A tale of two cities – and one network

Last week a friend here in Melbourne asked if I knew anyone who had worked in Finance in Toronto, which is my home town, although I have been living in Australia for over 20 years.

He was looking to hire someone for their growing business in Toronto and would be in town the next week.  So I sent off 3-4 texts to a few former work colleagues, and my BFF from Grade 6.  She came back and said her sister, who had been a senior finance executive and had taken some time off to raise her family was thinking about going back to work. Half an hour later, my friend from Australia had connected with a potential candidate in Toronto and organized a meeting. The meeting went well on both sides and there may be a job offer coming. This is a great example of the power of the network. You never know where the opportunities may come from, so it is important to network broadly, and let people know what you are looking for so when asked for recommendations they think of you.

Sandy,
Career Money Life Founder

 

How I learnt to love networking – and you can too!

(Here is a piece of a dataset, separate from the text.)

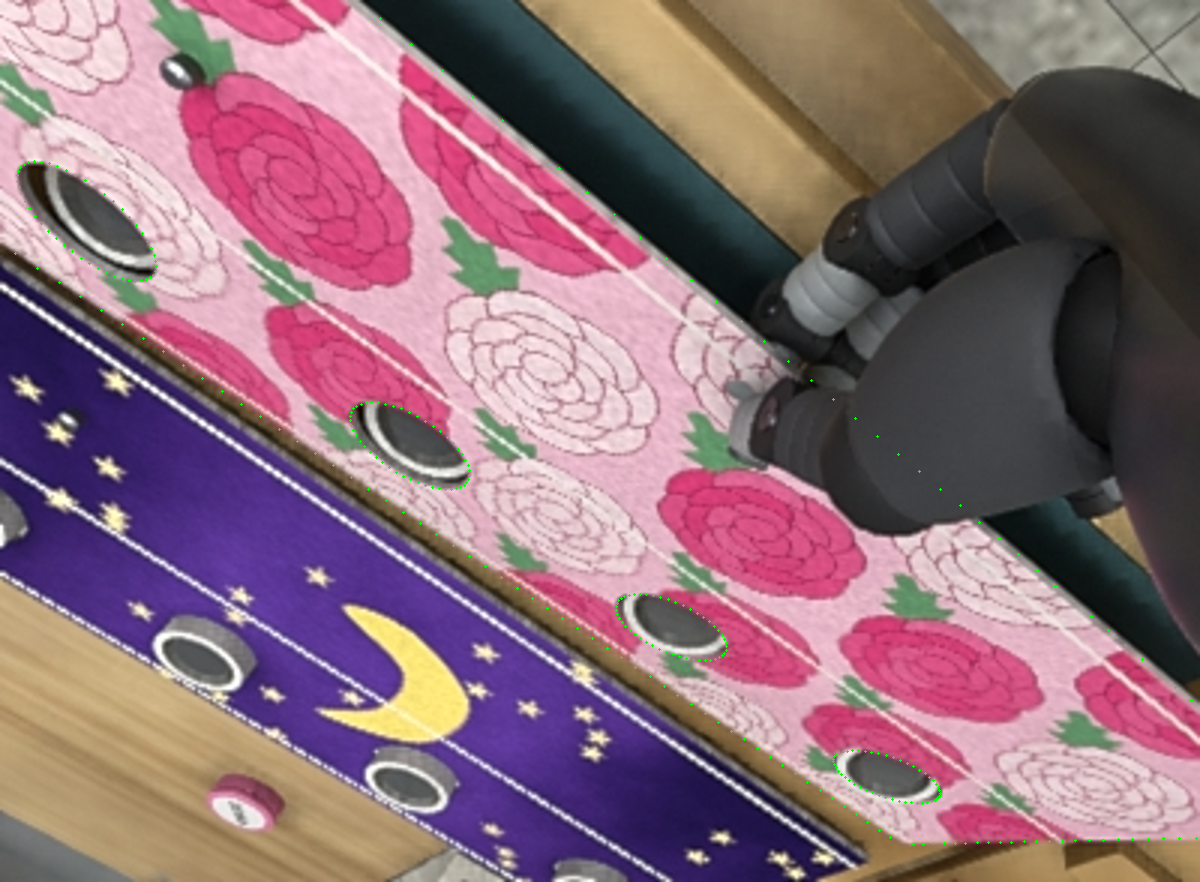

The article below by Alexandra Cann from The Age provides some great insights on how to network effectively. Enjoy.

There are few things I loathe more than networking events. To be honest, I can’t even believe they’re still held because my view is far from unique. I don’t know anyone who likes them.

But even though these events might be a waste of time, networking is an essential business skill. I find the best way to make connections is through existing ones. Two recent examples come to mind.

Anne has been at home for some years raising her kids and now wants to go back to work. But she’s lacking confidence having been out of the mire for a while and has been unsure about where to start looking for work.

She has previously worked in real estate and it would make sense for her to go back into this area. She also has some ideas about starting a business.

Anne is very fortunate that Barry, one of her friends, owns an extremely successful international property company and has offered her an opportunity. While it’s not quite right, Barry is more than happy to open his contact book for Anne to help her find something that will suit. That’s good quality networking.

In another example, I recently went to a birthday lunch and sat next to someone I had written about before but not met in person. It was a happy coincidence and I was able to hear all about her latest venture. When the time is right, I’ll get the exclusive story. This for me is what constitutes good networking.

Freelance art director Chris Eichberger also has an intriguing approach to networking.

“A friend dragged me along to my first networking dinner. It was awful – a room full of desperadoes trying to sell to each other. I’ve not done a networking date like that again,” he says.

Instead, Eichberger has volunteered as part of his network building.

“I’ve been a committee member for two clubs, among other things. One is an industry club, for which I’ve judged the awards for the last three years. That’s the best part of being on the committee. I conduct a panel of judges for a weekend and review the best work from my industry, followed by a dinner.”

His other committee is a social network that promotes science. Eichberger helps organise lectures and conferences for the group.

“Meeting industry leaders and mixing with peers that have shared interests has given me so much more value and business leads than a room full of pushy sales people ever could,” he says.

Networking is a necessary evil if you’re in business.

Raz Chorev, who has published The Introvert’s Guide to Networking, has more reason than most to be intimidated by networking. It’s particularly challenging approaching a group of complete strangers in a business context when you’re an immigrant, English isn’t your mother tongue and small talk is difficult.

Being able to break the ice is almost impossible when you can’t always understand the often-broad Australian accent, you’re just learning about local current affairs and you’re still trying to work out which sports teams are doing well and which aren’t.

So here are three of Chorev’s top tips for conquering intimidating networking events:

  1. Prepare: write down what you want to get out of the event and have questions ready to ask interesting strangers.
  2. Buddy up: having support can help deal with social anxiety – but don’t just stick together, talk to others as well.
  3. Arrive early: this avoids the sense of dread you can feel if you’re late and are confronted with a heaving mass of the semi-inebriated and have to work out how to spark up a conversation when everyone already appears to be engrossed in each other.

Networking is a necessary evil if you’re in business. But it doesn’t have to be the worst part of your job if you’re smart and start with the people you already know. Who knows who you could meet if you put your mind to it?